Distraught parents rue loss of 8-month-old to virus

They suspect baby might have contracted COVID-19 while being taken from one hospital to another

June 19, 2020 12:15 am | Updated 12:15 am IST - NEW DELHI

The street in Paharganj, close to Vineeta and Jagdish’s residence.

The street in Paharganj, close to Vineeta and Jagdish’s residence.

In the tiny room of a house they share with four other families in congested Paharganj, Jagdish Kashyap (32), his wife Vineeta and their six-year-old daughter are in mourning. They had just lost their eight-month-old son, Prince, the latest entry to the swelling dossier of COVID-19 deaths in the city.

It’s been just 11 days since Prince died, the second time they are enduring the agony of losing a child. The first being their six-months-old daughter who died of pneumonia in 2016, but they are yet to grapple with the reality.

A devastated Vineeta said the past few weeks have been the most difficult time of her life. Especially June 6, when Prince would not stop crying, and when they touched his chest, he began to cry louder.

Her husband Jagdish, a housekeeping staff at the Lok Nayak Hospital, vividly recollected the day: “We took him to a hospital in Geeta Colony. The doctor conducted his X-ray and said that there was a swelling on his heart and they have to take him to a cardiologist.”

In the next few hours, they ended up running frantically from one hospital to another. They took him to GB Pant Hospital from where he was referred to Kalawati Saran Hospital, from there to the Lady Hardinge Medical College and then finally to Ram Manohar Lohia Hospital, where he was admitted at 2.36 a.m. on June 7.

“The hospitals kept referring [to other hospitals] after saying that they don’t have the required facilities. The whole day we roamed around hospitals and finally he was admitted in the wee hours,” Vineeta said.

Fever develops

A few hours later, around 6.30 a.m., Prince got fever. Then about 11p.m., the doctors told the parents that he died. His COVID-19 test was conducted at RML and he tested positive the next day while his lifeless body remained at the mortuary.

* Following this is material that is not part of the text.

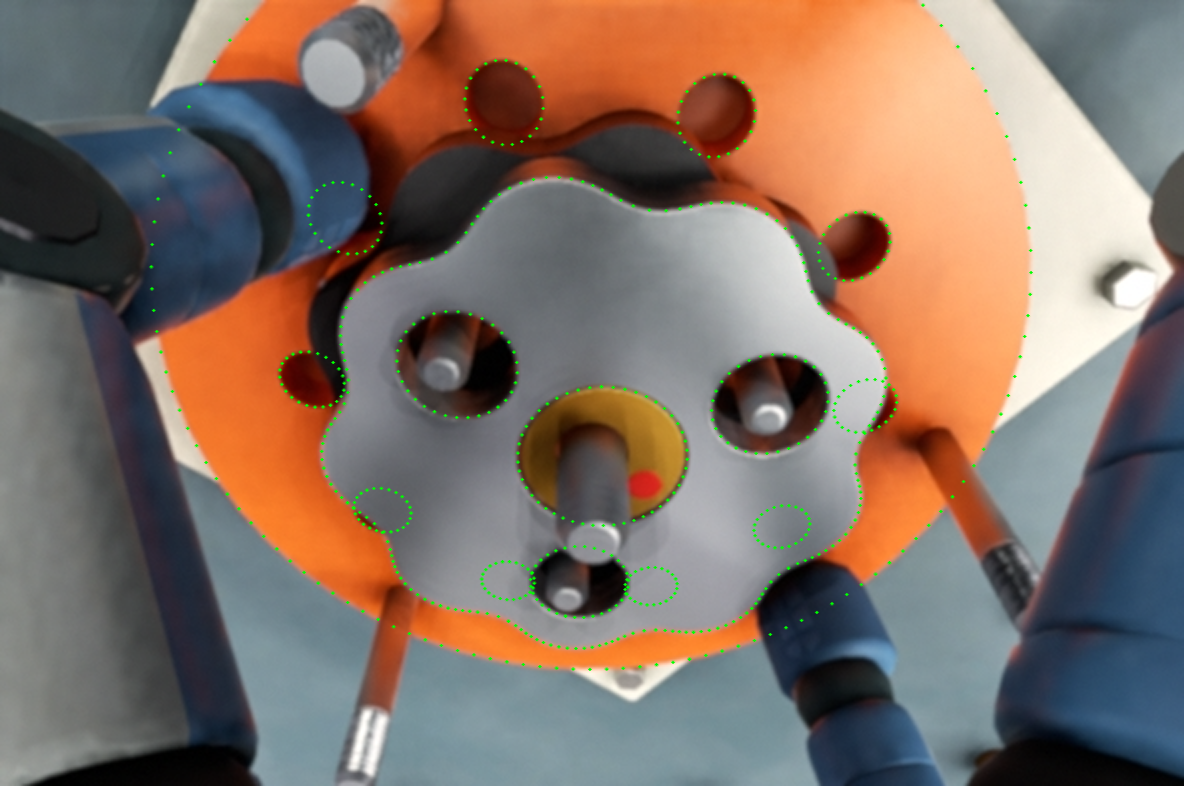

“We strongly suspect that our boy contracted the virus because of being exposed to so many hospitals’ environment. He was a toddler and prone to virus,” the mother said.

On June 9, Prince was cremated at Punjabi Bagh cremation ground in the presence of his father, grandfather and uncles. Vineeta, wiping her tears, said that she developed depression after she lost her daughter in 2016 and it took her medication and several years to recover.

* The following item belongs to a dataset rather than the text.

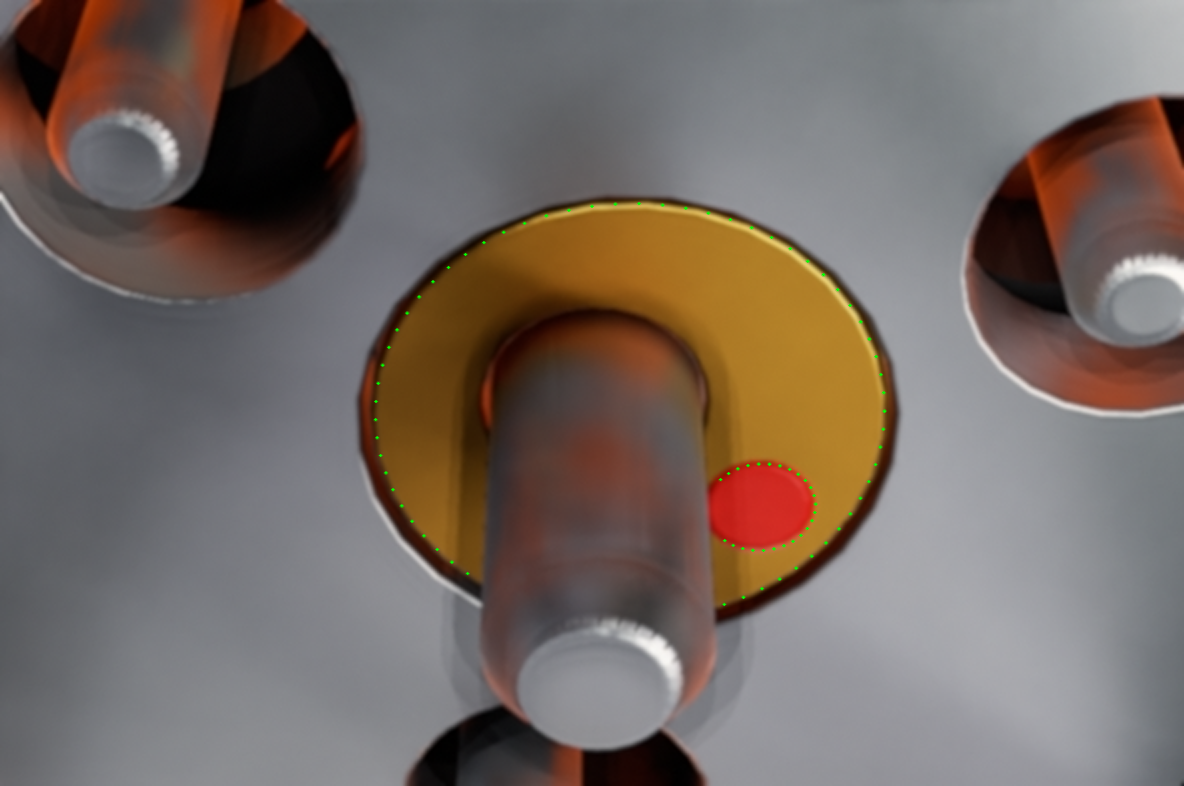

“After I lost my daughter to pneumonia and battled depression, the doctor had told me to not try for a child but we still did thinking it’ll make me happy. I have lost him too. I am unable to forget his face and how he held me,” she cried.

Jagdish is yet to overcome his sense of loss. Remembering Prince and choking for words, he said, “Usually, the first word children say is Maa but he said Pa .”

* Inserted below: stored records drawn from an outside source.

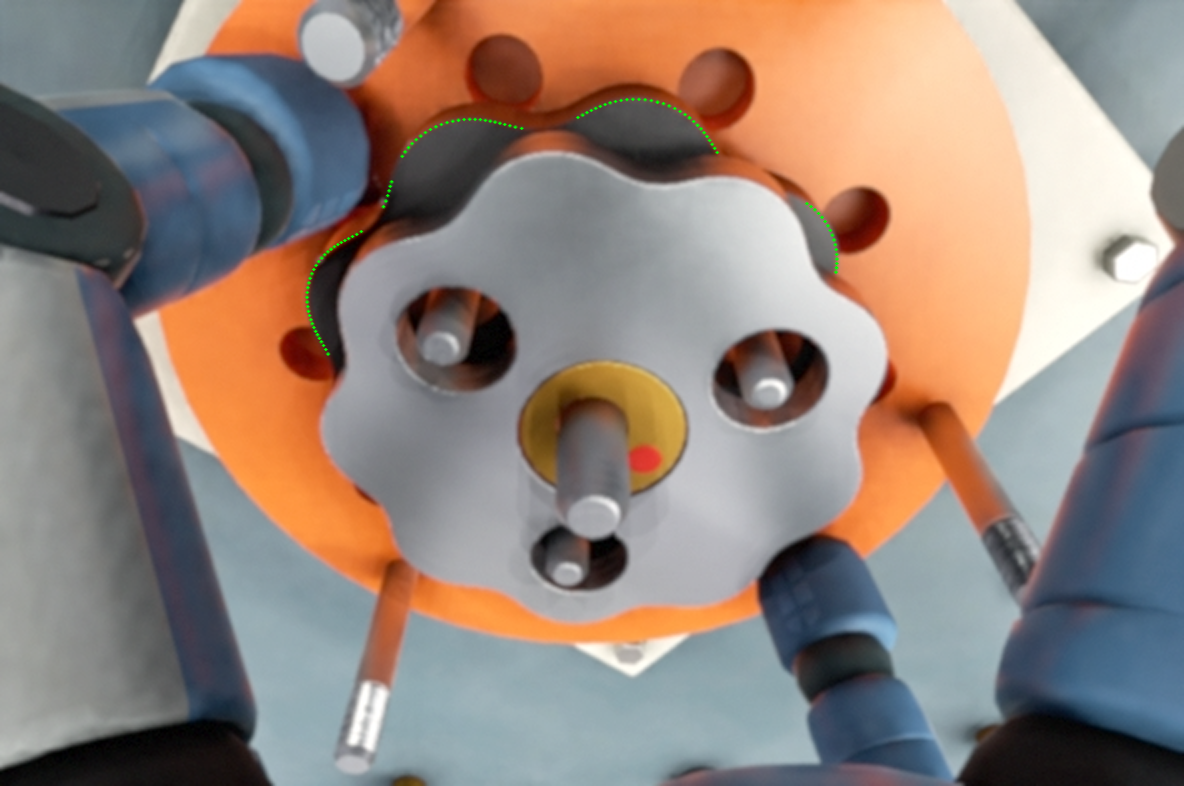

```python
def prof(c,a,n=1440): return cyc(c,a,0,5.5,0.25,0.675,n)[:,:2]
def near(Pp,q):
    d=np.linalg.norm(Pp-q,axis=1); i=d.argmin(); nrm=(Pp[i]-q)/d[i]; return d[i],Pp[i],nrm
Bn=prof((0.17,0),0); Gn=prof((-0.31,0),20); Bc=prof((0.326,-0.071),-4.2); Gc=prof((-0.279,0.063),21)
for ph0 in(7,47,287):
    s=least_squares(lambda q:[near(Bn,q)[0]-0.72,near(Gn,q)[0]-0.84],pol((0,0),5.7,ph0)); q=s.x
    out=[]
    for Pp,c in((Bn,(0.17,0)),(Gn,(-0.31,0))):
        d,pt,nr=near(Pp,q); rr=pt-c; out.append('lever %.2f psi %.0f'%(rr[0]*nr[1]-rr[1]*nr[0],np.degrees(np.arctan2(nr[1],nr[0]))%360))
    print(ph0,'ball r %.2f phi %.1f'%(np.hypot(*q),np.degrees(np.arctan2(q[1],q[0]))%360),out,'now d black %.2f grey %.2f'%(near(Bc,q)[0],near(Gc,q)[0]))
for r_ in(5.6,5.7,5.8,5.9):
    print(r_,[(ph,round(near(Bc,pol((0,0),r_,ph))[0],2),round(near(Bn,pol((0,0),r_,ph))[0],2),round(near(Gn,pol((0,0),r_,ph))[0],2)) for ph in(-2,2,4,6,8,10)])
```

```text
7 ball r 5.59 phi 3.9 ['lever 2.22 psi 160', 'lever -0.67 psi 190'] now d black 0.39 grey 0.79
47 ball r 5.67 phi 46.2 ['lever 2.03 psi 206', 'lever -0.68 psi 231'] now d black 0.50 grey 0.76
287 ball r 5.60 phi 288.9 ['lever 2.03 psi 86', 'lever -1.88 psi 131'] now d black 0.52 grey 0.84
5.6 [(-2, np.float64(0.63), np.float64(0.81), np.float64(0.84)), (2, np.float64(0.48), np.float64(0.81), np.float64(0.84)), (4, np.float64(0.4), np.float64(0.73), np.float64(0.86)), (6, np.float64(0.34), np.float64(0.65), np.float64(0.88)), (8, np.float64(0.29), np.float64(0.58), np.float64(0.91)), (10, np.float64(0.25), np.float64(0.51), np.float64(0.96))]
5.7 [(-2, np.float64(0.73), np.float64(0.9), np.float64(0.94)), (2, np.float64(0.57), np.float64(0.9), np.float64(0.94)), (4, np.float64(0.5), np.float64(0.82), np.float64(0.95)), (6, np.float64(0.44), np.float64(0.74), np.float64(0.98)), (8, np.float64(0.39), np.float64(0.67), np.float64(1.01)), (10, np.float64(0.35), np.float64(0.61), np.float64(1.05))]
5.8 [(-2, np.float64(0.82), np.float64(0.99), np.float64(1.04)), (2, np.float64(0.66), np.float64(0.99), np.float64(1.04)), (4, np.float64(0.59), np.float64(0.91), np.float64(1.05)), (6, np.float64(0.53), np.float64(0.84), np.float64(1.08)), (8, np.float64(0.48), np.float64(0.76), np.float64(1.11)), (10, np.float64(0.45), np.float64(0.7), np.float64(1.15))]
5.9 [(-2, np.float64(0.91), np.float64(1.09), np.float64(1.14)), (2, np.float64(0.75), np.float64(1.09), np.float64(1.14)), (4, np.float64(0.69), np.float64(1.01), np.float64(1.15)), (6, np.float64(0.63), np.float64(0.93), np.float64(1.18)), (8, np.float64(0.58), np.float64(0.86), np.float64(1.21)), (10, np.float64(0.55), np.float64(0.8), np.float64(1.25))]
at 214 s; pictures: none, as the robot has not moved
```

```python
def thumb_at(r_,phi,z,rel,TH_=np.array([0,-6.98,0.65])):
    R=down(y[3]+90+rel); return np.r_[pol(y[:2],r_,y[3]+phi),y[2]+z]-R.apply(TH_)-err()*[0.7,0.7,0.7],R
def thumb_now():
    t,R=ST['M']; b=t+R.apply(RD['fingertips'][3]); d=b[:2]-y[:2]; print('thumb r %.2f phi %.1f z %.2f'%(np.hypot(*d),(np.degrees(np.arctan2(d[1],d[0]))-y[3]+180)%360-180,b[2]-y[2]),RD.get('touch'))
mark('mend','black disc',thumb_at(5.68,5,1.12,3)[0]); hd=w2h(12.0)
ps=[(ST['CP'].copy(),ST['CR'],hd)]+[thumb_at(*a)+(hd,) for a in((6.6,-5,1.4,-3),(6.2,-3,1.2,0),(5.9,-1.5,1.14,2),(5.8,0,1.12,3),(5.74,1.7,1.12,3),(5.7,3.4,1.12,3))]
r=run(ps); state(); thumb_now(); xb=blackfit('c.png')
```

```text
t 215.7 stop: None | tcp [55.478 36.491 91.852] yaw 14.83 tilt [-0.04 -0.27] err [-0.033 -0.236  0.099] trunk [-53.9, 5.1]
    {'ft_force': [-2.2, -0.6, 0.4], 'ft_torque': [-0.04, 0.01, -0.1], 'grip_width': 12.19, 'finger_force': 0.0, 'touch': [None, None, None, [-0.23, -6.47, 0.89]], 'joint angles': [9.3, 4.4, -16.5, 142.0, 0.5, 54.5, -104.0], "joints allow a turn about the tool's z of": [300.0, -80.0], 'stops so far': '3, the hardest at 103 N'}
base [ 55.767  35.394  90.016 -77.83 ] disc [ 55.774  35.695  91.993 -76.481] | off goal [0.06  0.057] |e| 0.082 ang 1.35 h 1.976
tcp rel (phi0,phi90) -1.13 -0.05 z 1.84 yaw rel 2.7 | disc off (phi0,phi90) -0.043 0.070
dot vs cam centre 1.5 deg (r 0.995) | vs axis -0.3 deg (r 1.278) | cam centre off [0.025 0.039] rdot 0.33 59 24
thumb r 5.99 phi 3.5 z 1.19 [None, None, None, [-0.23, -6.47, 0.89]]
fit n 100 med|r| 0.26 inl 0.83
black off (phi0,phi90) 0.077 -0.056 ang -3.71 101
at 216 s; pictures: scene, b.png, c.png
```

Their only strain of consolation is daughter Pihu, but they are concerned of her as well. “She misses him. She used to play with him all day. We have even deleted Prince’s pictures from our phone so that she doesn’t see them,” said Vineeta.

Indifferent neighbours

It’s been 11 days since the incident, but the family feels they’ve been excommunicated by their neighbours. “Except one woman, nobody talks to us and treats us like we are going to harm them,” Jagdish observed.

Add to that their financial strife. “My husband earns ₹12,000 and father-in-law, ₹5,000. There is no air in the room we live in and the surroundings are dirty. We are prone to diseases anyway,” she said. But none of these, she would say, would amount to the loss of her child.